Ronald looked at his cell phone, and fiddled through the list of blocked numbers. Collection agencies hounding him due to credit card debt, unpaid student loans from the OSAP institution, and of course, unwanted calls from the stalkers. As a bisexual man living in a world where a man can only be one hundred percent straight or one hundred percent gay, Ronald defies a lot of expectations, and by being open about his identity, he garnered a lot of haters and enemies.
Walking around Ottawa, in malls, restaurants, stores, schools and other public locales, Ronald was aware of others like himself. Men who made too much eye contact with him, and whom he guessed to be either bisexual or gay. Sometimes, those same men who were always on the prowl and checked him out walked by with their wives and girlfriends, seemingly leading straight lives.
Everyone in the bisexual male or gay male realms seemed to have two modes, straight mode during which they acted normal, and the other mode, during which they made that creepy, unwanted but very specific eye contact which could not be mistaken for anything else. The other mode was often accompanied by shifts in voice, mannerisms and posture. Ronald found the whole thing eerie. Ronald could admit to himself and others that he checked out big-bottomed women and masculine men, but he had one voice, one set of mannerisms and one set of behavior. Ronald was the same guy at all times, unlike the others, who were two-faced at best. This made Ronald something of an anomaly in a community full of oddballs...
"I have a lot of gay male friends, real girly ones, but I can't date a bisexual man," said Ronald's long-time friend, or rather, acquaintance, the eternally demure Stephanie Antoine. The two of them were grabbing some Chinese food inside the Bayshore Mall food court, and Stephanie dropped that revelation out of the blue. Ronald looked at her, this chubby, dark-skinned young Haitian woman whom he'd known for almost a decade, and wondered what prompted her to say that.

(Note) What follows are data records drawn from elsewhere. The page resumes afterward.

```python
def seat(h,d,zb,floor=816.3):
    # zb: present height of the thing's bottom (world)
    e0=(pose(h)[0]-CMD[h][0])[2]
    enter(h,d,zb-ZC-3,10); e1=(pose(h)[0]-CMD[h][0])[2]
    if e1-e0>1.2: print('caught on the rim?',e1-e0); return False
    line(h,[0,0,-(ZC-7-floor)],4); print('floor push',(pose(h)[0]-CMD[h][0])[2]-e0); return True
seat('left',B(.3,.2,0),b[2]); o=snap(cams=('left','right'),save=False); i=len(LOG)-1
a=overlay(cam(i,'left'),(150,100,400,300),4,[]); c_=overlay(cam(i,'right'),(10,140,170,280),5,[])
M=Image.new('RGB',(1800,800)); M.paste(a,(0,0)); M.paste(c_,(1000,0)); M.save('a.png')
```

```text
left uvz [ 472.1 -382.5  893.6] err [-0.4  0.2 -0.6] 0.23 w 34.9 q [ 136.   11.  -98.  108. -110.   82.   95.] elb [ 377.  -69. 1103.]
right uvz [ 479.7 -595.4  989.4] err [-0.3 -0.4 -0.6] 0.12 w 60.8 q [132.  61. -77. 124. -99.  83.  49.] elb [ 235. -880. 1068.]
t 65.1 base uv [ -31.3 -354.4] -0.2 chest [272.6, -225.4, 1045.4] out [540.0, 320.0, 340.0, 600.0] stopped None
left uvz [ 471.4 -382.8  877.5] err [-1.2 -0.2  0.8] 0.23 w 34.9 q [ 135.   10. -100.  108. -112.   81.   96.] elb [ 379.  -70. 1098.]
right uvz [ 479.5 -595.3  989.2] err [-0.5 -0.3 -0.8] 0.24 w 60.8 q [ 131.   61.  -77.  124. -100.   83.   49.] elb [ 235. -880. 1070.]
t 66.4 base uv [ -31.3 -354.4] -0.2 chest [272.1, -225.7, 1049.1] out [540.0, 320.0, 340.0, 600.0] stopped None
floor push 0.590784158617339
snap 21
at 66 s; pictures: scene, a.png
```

"Duly noted," Ronald replied, as he took a bite out of his orange chicken, and Stephanie licked her lips, visibly uncomfortable with his reaction, or lack thereof. Ronald and Stephanie had known each other for some time, and they'd hung out a lot, and gotten to know each other's friends and families. They were not and would never become lovers. For this reason above all, Ronald found Stephanie's behavior puzzling. Seriously, what was her problem?
Stephanie had a lot of things to say to Ronald, following his revelation of his bisexuality on social media. Ronald's fondness for Tennis legend Serena Williams booty was legendary, but he was also fond of boxing icon Anthony Joshua, and couldn't decide between the two of them. Ronald was bisexual, and no longer intent on hiding it. In the Haitian culture Ronald stemmed from, this made him an exception with a capital E. Ronald is a unicorn, and the world doesn't know what to make of real-life unicorns.